I’m trying to use OrdinaryDiffEq, Zygote, and CUDA to reverse-mode differentiate an ODE running on GPU. My code works on CPU, but hits this error on GPU:
GPU compilation of kernel broadcast_kernel(CUDA.CuKernelContext, CuDeviceVector{Float32, 1}, Base.Broadcast.Broadcasted{Nothing, Tuple{Base.OneTo{Int64}}, typeof(identity), Tuple{Base.Broadcast.Extruded{Vector{Float32}, Tuple{Bool}, Tuple{Int64}}}}, Int64) failed KernelError: passing and using non-bitstype argument Argument 4 to your kernel function is of type Base.Broadcast.Broadcasted{Nothing, Tuple{Base.OneTo{Int64}}, typeof(identity), Tuple{Base.Broadcast.Extruded{Vector{Float32}, Tuple{Bool}, Tuple{Int64}}}}, which is not isbits: .args is of type Tuple{Base.Broadcast.Extruded{Vector{Float32}, Tuple{Bool}, Tuple{Int64}}} which is not isbits. .1 is of type Base.Broadcast.Extruded{Vector{Float32}, Tuple{Bool}, Tuple{Int64}} which is not isbits. .x is of type Vector{Float32} which is not isbits.
The problem seems to be that the tType and IType in ODESolution are CPU Arrays rather than CUDA ones.
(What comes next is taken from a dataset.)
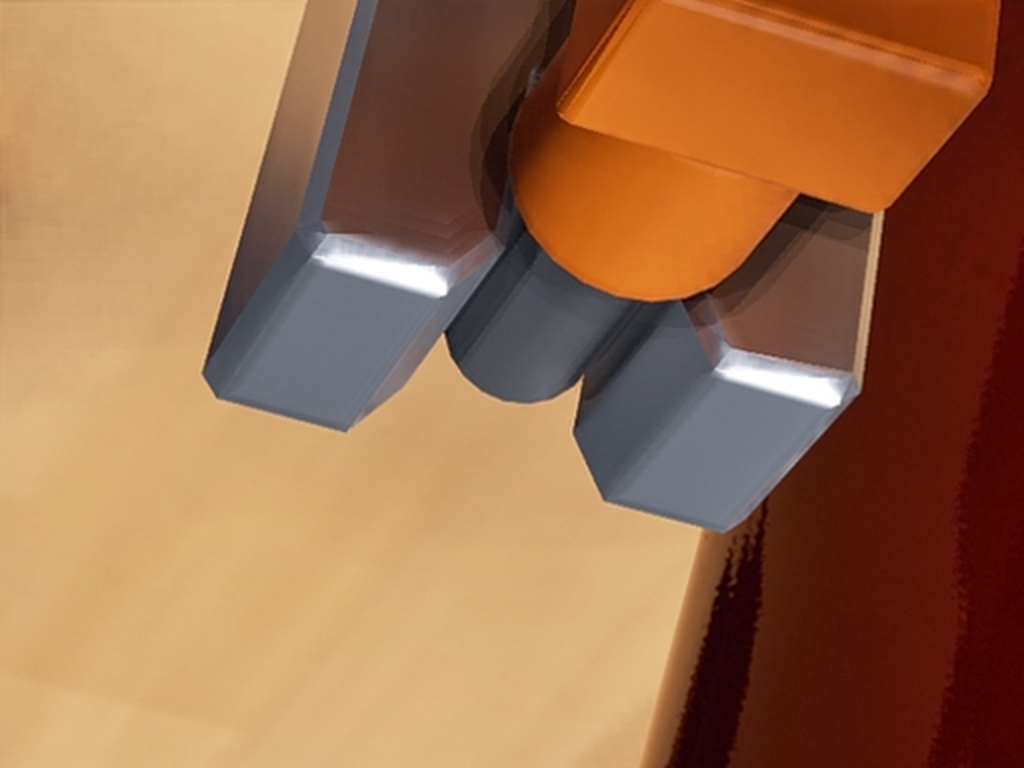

This is typeof(solve(..)) - note the presence of Vector{Float32}:
ODESolution{Float32, 2, Vector{CuArray{Float32, 1, CUDA.Mem.DeviceBuffer}}, Nothing, Nothing, Vector{Float32}, Nothing, ODEProblem{CuArray{Float32, 1, CUDA.Mem.DeviceBuffer}, Tuple{Float32, Float32}, true, CuArray{Float32, 2, CUDA.Mem.DeviceBuffer}, ODEFunction{true, typeof(ċȧ_primal!), UniformScaling{Bool}, Nothing, Nothing, Nothing, Nothing, Nothing, Nothing, Nothing, Nothing, Nothing, Nothing, Nothing, Nothing, typeof(SciMLBase.DEFAULT_OBSERVED), Nothing}, Base.Iterators.Pairs{Symbol, CuArray{Float32, 1, CUDA.Mem.DeviceBuffer}, Tuple{Symbol}, NamedTuple{(:saveat,), Tuple{CuArray{Float32, 1, CUDA.Mem.DeviceBuffer}}}}, SciMLBase.StandardODEProblem}, Tsit5, SciMLBase.SensitivityInterpolation{Vector{Float32}, Vector{CuArray{Float32, 1, CUDA.Mem.DeviceBuffer}}}, DiffEqBase.DEStats}
How do I make those CUDA arrays? All the arrays passed to ODEProblem have been converted with gpu. I don’t need the interpolation sol.u(t), and I’m using BacksolveAdjoint to differentiate.